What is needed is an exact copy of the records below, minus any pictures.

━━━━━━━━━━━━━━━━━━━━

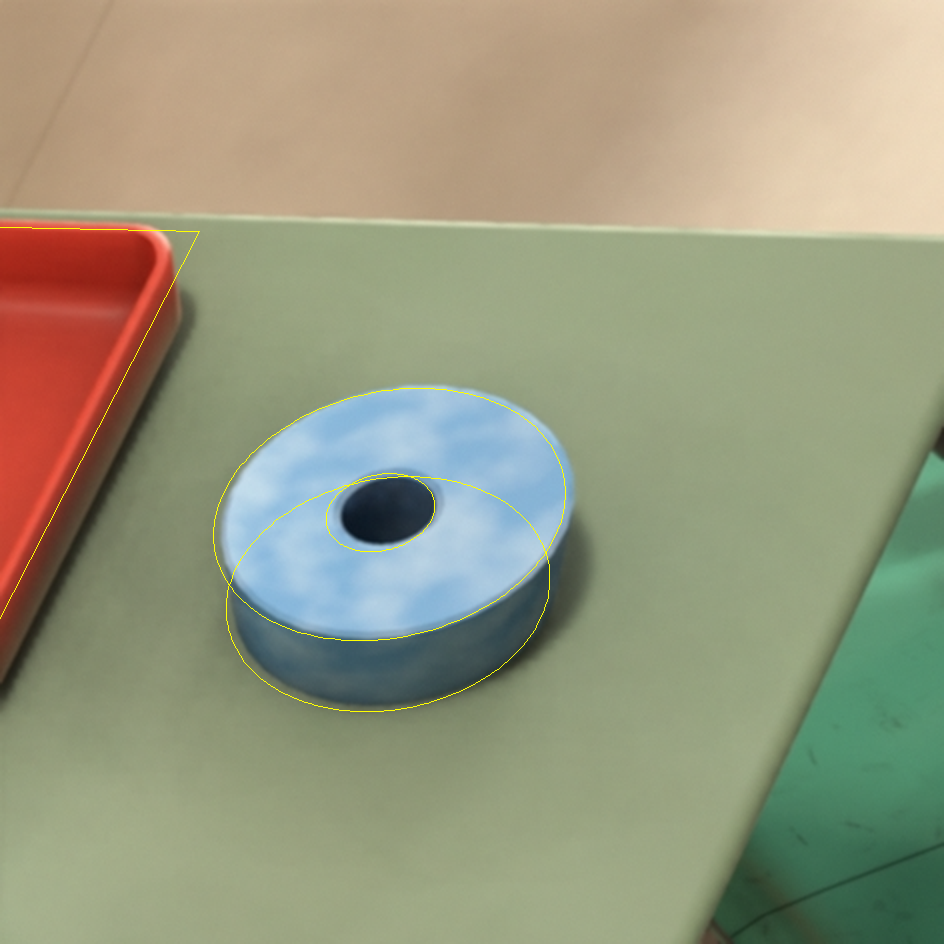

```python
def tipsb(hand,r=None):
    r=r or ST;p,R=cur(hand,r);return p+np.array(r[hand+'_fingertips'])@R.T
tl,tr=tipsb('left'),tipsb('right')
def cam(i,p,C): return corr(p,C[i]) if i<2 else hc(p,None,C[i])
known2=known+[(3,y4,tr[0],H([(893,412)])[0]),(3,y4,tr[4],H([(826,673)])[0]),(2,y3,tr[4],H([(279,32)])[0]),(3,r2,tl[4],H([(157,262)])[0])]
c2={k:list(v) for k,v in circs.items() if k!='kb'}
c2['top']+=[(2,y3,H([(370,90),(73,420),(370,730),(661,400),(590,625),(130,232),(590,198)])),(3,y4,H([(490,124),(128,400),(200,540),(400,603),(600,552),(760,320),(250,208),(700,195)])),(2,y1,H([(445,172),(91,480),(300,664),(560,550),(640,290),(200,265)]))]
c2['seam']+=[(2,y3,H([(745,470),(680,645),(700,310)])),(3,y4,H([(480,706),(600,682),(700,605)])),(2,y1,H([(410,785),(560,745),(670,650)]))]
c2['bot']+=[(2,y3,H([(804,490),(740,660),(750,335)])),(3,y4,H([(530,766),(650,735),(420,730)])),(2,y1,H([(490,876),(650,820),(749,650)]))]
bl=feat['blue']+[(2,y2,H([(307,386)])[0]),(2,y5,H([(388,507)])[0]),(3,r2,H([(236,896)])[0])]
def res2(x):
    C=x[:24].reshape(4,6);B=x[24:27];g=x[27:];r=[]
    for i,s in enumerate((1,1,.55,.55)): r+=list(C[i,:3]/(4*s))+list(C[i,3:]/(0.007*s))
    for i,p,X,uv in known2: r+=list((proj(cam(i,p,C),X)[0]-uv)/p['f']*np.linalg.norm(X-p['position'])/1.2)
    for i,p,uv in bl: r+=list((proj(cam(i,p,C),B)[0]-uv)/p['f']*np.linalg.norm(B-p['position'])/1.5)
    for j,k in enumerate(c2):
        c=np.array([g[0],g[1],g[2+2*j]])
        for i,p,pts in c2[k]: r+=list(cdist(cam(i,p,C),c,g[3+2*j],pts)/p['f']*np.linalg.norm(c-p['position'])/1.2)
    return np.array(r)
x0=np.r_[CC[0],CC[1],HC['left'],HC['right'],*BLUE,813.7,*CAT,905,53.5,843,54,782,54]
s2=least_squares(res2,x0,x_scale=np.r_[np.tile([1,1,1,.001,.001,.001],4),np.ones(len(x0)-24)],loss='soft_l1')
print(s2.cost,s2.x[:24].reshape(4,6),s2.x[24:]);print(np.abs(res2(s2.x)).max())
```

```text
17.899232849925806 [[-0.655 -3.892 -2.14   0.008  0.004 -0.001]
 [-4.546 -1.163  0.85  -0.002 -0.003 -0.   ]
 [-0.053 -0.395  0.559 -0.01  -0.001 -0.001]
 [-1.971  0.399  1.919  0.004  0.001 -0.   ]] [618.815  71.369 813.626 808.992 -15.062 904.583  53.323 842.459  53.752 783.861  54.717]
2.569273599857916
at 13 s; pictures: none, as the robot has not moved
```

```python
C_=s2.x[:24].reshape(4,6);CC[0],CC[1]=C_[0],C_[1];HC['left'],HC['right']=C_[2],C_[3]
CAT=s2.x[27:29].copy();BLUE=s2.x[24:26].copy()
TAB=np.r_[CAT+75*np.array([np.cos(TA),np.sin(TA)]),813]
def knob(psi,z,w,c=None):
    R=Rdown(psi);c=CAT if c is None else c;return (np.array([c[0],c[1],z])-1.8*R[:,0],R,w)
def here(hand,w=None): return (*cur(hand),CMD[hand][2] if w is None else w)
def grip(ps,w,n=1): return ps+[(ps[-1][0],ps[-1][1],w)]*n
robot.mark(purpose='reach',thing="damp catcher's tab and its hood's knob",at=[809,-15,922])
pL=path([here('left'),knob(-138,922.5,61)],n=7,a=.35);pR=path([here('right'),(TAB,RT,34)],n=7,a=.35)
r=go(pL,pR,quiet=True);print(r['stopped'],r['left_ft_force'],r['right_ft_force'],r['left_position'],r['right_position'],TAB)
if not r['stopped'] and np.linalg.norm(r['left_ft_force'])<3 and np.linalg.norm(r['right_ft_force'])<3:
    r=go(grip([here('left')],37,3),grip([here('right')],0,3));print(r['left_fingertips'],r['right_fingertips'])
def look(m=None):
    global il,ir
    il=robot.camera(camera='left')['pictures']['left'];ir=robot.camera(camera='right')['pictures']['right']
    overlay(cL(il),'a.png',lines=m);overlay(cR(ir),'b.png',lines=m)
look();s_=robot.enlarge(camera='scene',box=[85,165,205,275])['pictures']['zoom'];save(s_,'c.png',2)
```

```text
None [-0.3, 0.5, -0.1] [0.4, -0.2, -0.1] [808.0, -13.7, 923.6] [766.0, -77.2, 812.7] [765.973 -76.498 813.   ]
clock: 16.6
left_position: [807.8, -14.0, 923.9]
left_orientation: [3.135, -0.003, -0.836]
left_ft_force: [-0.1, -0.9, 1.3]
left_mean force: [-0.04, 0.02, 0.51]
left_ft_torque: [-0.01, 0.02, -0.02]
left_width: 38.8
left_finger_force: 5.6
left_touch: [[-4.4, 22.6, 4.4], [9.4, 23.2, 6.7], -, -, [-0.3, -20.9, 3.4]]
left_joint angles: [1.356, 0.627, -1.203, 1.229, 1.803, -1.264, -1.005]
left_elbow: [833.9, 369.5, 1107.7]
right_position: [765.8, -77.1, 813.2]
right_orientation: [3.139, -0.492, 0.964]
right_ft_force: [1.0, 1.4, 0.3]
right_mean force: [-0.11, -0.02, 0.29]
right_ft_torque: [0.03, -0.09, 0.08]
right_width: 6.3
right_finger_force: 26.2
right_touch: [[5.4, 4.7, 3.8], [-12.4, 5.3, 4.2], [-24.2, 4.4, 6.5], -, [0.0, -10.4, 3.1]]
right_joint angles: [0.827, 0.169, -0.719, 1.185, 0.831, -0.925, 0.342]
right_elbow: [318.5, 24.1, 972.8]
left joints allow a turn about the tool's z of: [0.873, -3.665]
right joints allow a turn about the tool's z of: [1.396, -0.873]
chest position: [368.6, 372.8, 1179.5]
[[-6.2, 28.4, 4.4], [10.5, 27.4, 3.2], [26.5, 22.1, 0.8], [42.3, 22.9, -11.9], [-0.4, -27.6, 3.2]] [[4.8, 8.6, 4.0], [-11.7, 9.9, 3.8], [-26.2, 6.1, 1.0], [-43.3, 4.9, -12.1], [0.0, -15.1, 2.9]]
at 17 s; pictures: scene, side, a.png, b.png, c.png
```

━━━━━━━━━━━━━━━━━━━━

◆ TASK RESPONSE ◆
```python
def tipsb(hand,r=None):
    r=r or ST;p,R=cur(hand,r);return p+np.array(r[hand+'_fingertips'])@R.T
tl,tr=tipsb('left'),tipsb('right')
def cam(i,p,C): return corr(p,C[i]) if i<2 else hc(p,None,C[i])
known2=known+[(3,y4,tr[0],H([(893,412)])[0]),(3,y4,tr[4],H([(826,673)])[0]),(2,y3,tr[4],H([(279,32)])[0]),(3,r2,tl[4],H([(157,262)])[0])]
c2={k:list(v) for k,v in circs.items() if k!='kb'}
c2['top']+=[(2,y3,H([(370,90),(73,420),(370,730),(661,400),(590,625),(130,232),(590,198)])),(3,y4,H([(490,124),(128,400),(200,540),(400,603),(600,552),(760,320),(250,208),(700,195)])),(2,y1,H([(445,172),(91,480),(300,664),(560,550),(640,290),(200,265)]))]
c2['seam']+=[(2,y3,H([(745,470),(680,645),(700,310)])),(3,y4,H([(480,706),(600,682),(700,605)])),(2,y1,H([(410,785),(560,745),(670,650)]))]
c2['bot']+=[(2,y3,H([(804,490),(740,660),(750,335)])),(3,y4,H([(530,766),(650,735),(420,730)])),(2,y1,H([(490,876),(650,820),(749,650)]))]
bl=feat['blue']+[(2,y2,H([(307,386)])[0]),(2,y5,H([(388,507)])[0]),(3,r2,H([(236,896)])[0])]
def res2(x):
    C=x[:24].reshape(4,6);B=x[24:27];g=x[27:];r=[]
    for i,s in enumerate((1,1,.55,.55)): r+=list(C[i,:3]/(4*s))+list(C[i,3:]/(0.007*s))
    for i,p,X,uv in known2: r+=list((proj(cam(i,p,C),X)[0]-uv)/p['f']*np.linalg.norm(X-p['position'])/1.2)
    for i,p,uv in bl: r+=list((proj(cam(i,p,C),B)[0]-uv)/p['f']*np.linalg.norm(B-p['position'])/1.5)
    for j,k in enumerate(c2):
        c=np.array([g[0],g[1],g[2+2*j]])
        for i,p,pts in c2[k]: r+=list(cdist(cam(i,p,C),c,g[3+2*j],pts)/p['f']*np.linalg.norm(c-p['position'])/1.2)
    return np.array(r)
x0=np.r_[CC[0],CC[1],HC['left'],HC['right'],*BLUE,813.7,*CAT,905,53.5,843,54,782,54]
s2=least_squares(res2,x0,x_scale=np.r_[np.tile([1,1,1,.001,.001,.001],4),np.ones(len(x0)-24)],loss='soft_l1')
print(s2.cost,s2.x[:24].reshape(4,6),s2.x[24:]);print(np.abs(res2(s2.x)).max())
```

```text
17.899232849925806 [[-0.655 -3.892 -2.14   0.008  0.004 -0.001]
 [-4.546 -1.163  0.85  -0.002 -0.003 -0.   ]
 [-0.053 -0.395  0.559 -0.01  -0.001 -0.001]
 [-1.971  0.399  1.919  0.004  0.001 -0.   ]] [618.815  71.369 813.626 808.992 -15.062 904.583  53.323 842.459  53.752 783.861  54.717]
2.569273599857916
at 13 s; pictures: none, as the robot has not moved
```

```python
C_=s2.x[:24].reshape(4,6);CC[0],CC[1]=C_[0],C_[1];HC['left'],HC['right']=C_[2],C_[3]
CAT=s2.x[27:29].copy();BLUE=s2.x[24:26].copy()
TAB=np.r_[CAT+75*np.array([np.cos(TA),np.sin(TA)]),813]
def knob(psi,z,w,c=None):
    R=Rdown(psi);c=CAT if c is None else c;return (np.array([c[0],c[1],z])-1.8*R[:,0],R,w)
def here(hand,w=None): return (*cur(hand),CMD[hand][2] if w is None else w)
def grip(ps,w,n=1): return ps+[(ps[-1][0],ps[-1][1],w)]*n
robot.mark(purpose='reach',thing="damp catcher's tab and its hood's knob",at=[809,-15,922])
pL=path([here('left'),knob(-138,922.5,61)],n=7,a=.35);pR=path([here('right'),(TAB,RT,34)],n=7,a=.35)
r=go(pL,pR,quiet=True);print(r['stopped'],r['left_ft_force'],r['right_ft_force'],r['left_position'],r['right_position'],TAB)
if not r['stopped'] and np.linalg.norm(r['left_ft_force'])<3 and np.linalg.norm(r['right_ft_force'])<3:
    r=go(grip([here('left')],37,3),grip([here('right')],0,3));print(r['left_fingertips'],r['right_fingertips'])
def look(m=None):
    global il,ir
    il=robot.camera(camera='left')['pictures']['left'];ir=robot.camera(camera='right')['pictures']['right']
    overlay(cL(il),'a.png',lines=m);overlay(cR(ir),'b.png',lines=m)
look();s_=robot.enlarge(camera='scene',box=[85,165,205,275])['pictures']['zoom'];save(s_,'c.png',2)
```

```text
None [-0.3, 0.5, -0.1] [0.4, -0.2, -0.1] [808.0, -13.7, 923.6] [766.0, -77.2, 812.7] [765.973 -76.498 813.   ]
clock: 16.6
left_position: [807.8, -14.0, 923.9]
left_orientation: [3.135, -0.003, -0.836]
left_ft_force: [-0.1, -0.9, 1.3]
left_mean force: [-0.04, 0.02, 0.51]
left_ft_torque: [-0.01, 0.02, -0.02]
left_width: 38.8
left_finger_force: 5.6
left_touch: [[-4.4, 22.6, 4.4], [9.4, 23.2, 6.7], -, -, [-0.3, -20.9, 3.4]]
left_joint angles: [1.356, 0.627, -1.203, 1.229, 1.803, -1.264, -1.005]
left_elbow: [833.9, 369.5, 1107.7]
right_position: [765.8, -77.1, 813.2]
right_orientation: [3.139, -0.492, 0.964]
right_ft_force: [1.0, 1.4, 0.3]
right_mean force: [-0.11, -0.02, 0.29]
right_ft_torque: [0.03, -0.09, 0.08]
right_width: 6.3
right_finger_force: 26.2
right_touch: [[5.4, 4.7, 3.8], [-12.4, 5.3, 4.2], [-24.2, 4.4, 6.5], -, [0.0, -10.4, 3.1]]
right_joint angles: [0.827, 0.169, -0.719, 1.185, 0.831, -0.925, 0.342]
right_elbow: [318.5, 24.1, 972.8]
left joints allow a turn about the tool's z of: [0.873, -3.665]
right joints allow a turn about the tool's z of: [1.396, -0.873]
chest position: [368.6, 372.8, 1179.5]
[[-6.2, 28.4, 4.4], [10.5, 27.4, 3.2], [26.5, 22.1, 0.8], [42.3, 22.9, -11.9], [-0.4, -27.6, 3.2]] [[4.8, 8.6, 4.0], [-11.7, 9.9, 3.8], [-26.2, 6.1, 1.0], [-43.3, 4.9, -12.1], [0.0, -15.1, 2.9]]
at 17 s; pictures: scene, side, a.png, b.png, c.png
```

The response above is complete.